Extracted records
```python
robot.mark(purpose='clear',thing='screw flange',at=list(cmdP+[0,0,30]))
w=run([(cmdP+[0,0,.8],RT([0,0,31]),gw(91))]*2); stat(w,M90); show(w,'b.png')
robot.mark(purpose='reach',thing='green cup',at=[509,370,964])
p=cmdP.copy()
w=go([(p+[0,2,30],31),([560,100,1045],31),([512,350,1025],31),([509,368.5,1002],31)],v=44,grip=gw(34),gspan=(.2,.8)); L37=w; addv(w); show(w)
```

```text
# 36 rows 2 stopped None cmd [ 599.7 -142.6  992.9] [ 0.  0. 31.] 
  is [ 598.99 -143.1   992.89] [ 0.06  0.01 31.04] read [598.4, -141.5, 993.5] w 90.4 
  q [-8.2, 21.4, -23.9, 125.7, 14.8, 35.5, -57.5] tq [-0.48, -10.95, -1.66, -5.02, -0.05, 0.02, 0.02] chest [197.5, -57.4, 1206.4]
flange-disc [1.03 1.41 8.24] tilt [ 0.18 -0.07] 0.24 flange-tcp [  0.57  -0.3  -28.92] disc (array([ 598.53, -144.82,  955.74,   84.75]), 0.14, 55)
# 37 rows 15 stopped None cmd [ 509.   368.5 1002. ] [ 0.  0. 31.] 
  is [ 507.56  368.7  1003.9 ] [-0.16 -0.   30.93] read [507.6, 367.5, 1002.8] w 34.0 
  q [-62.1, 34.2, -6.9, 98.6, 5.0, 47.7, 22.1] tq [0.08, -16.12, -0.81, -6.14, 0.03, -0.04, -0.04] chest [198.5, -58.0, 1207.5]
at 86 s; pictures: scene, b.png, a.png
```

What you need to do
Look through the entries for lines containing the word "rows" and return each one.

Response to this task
# 36 rows 2 stopped None cmd [ 599.7 -142.6  992.9] [ 0.  0. 31.] 
# 37 rows 15 stopped None cmd [ 509.   368.5 1002. ] [ 0.  0. 31.] 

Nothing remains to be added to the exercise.